Der Pilot brachte das Flugzeug in Linie mit dem Zielobjekt. Das Blinksignal rückte in die Mitte des Monitors. Es war nur noch einen Kilometer entfernt und befand sich zweihundert Meter unter ihm. In diesem Moment tauchte die Maschine in eine Wolkendecke ein. Der Sichtkontakt brach ab. Er überprüfte einen zweiten Monitor, auf dem ein Infrarotbild zu sehen war. Es war kein Wärmesignal zu erkennen. Ein gewaltiger Windstoß drückte die Flugzeugspitze nach unten. Ein Summer ertönte. Das Warnsignal, das beim Abreißen der Luftströmung ausgelöst wurde. Ein Anflug von Panik durchfuhr ihn. Es war wie damals in jener Nacht in der Wüste, und plötzlich hatte er das Gefühl, als würde er gleich wieder eine böse Überraschung erleben.

Verlass dich auf deine Instrumente. Grundregel Nummer eins für Piloten.

Er erinnerte sich an den Zusammenstoß. Das Flugzeugbenzin, das über seinen Körper spritzte und seinen Kopiloten in eine menschliche Fackel verwandelte. Der furchtbare Gestank von brennendem Fleisch. Seinem Fleisch.

Verlass dich auf deine Instrumente.

Dieses Mal redete eine andere Stimme auf ihn ein. Eine ruhige, unanfechtbare Stimme. Verlass dich auf mich, sagte sie.
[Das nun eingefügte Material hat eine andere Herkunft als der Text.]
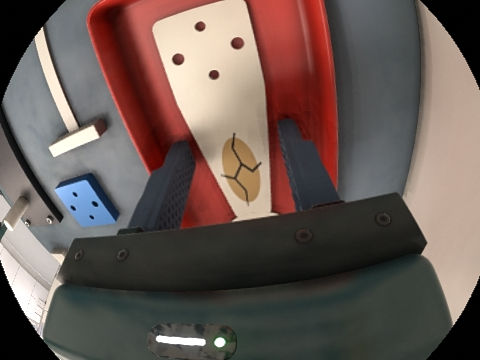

Er betätigte den Sidestick und schob den Gashebel vorwärts. Luftgeschwindigkeit dreihundert Knoten. Die Flugzeugnase richtete sich auf. Plötzlich tauchte er wieder aus den Wolken auf; über ihm funkelten die Sterne. Sein Pulsschlag beruhigte sich, aber er spürte, wie ihm der Schweiß den Rücken hinunterlief.
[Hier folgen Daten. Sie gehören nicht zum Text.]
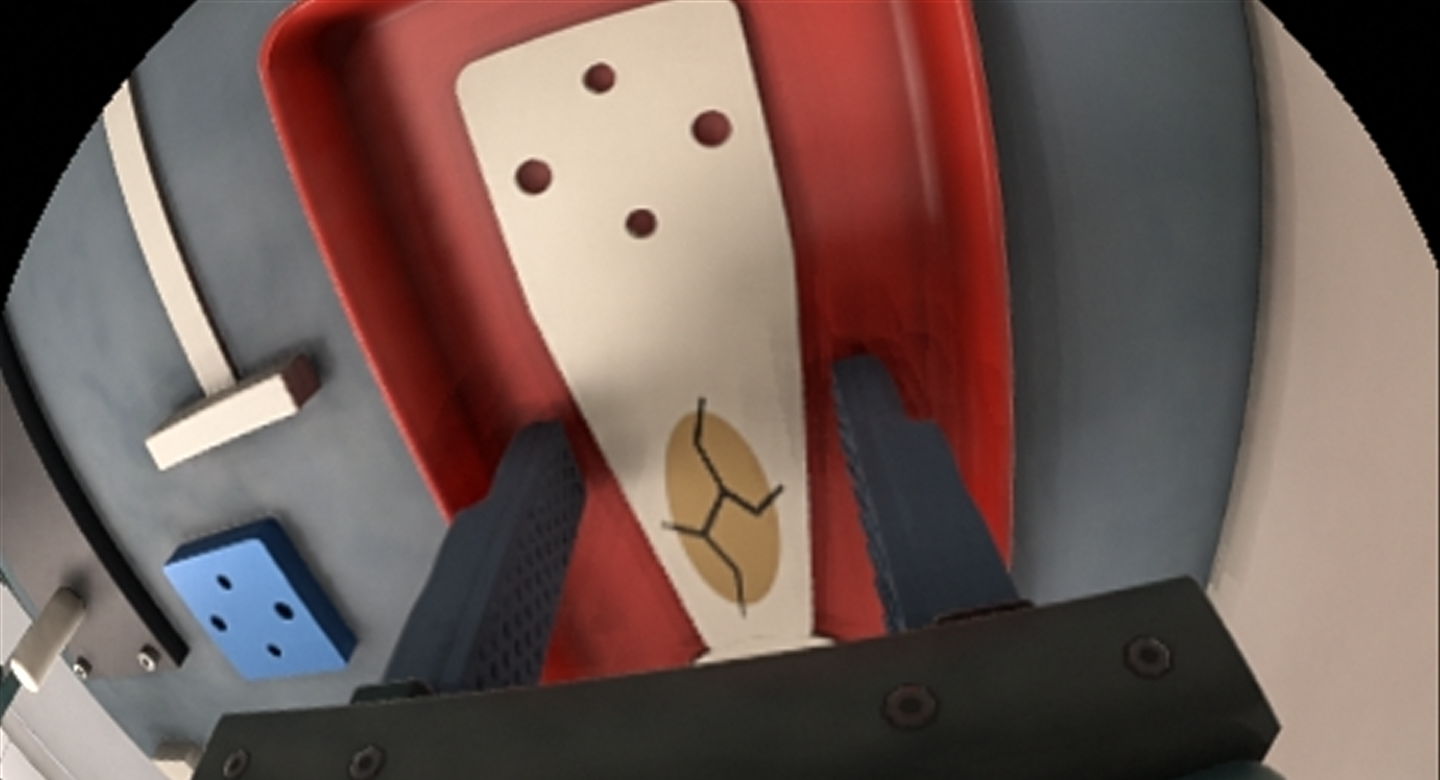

Er konzentrierte sich erneut auf das Zielobjekt. In fünfhundert Metern Entfernung öffnete er den Waffenschacht. Wie die Umrisse eines großen Wals tauchte das Zielobjekt in seinem Sichtfeld auf. Er beschleunigte und näherte sich zum alles entscheidenden Luftschlag.

Drei … zwei … eins.

Er traf das Ziel. Das Blinksignal mit Namen »Alpha 1« verschwand von seinem Bildschirm.

»Volltreffer. Zielobjekt zerstört«, verkündete die Bodenkontrollstation. »Test abgeschlossen.«

Die Crew brach in Jubelrufe aus. Dieses Mal war das Zielobjekt nur eine Computersimulation gewesen.

Der Pilot drehte eine Schleife über dem Tal und setzte zu einer weichen Landung an. Nachdem er aus dem Cockpit geklettert war, durchquerte er den Kontrollraum und zog die Vorhänge eines großen Panoramafensters beiseite. Draußen auf der Rollbahn stand die Drohne, die er vom Boden aus ferngesteuert hatte. Eine Gruppe Männer umringte das unbemannte Luftfahrzeug, um es wieder auseinanderzubauen.

Der Pilot senkte den Blick und sprach ein Dankgebet.

Beim nächsten Mal würde es sich nicht um eine Simulation handeln.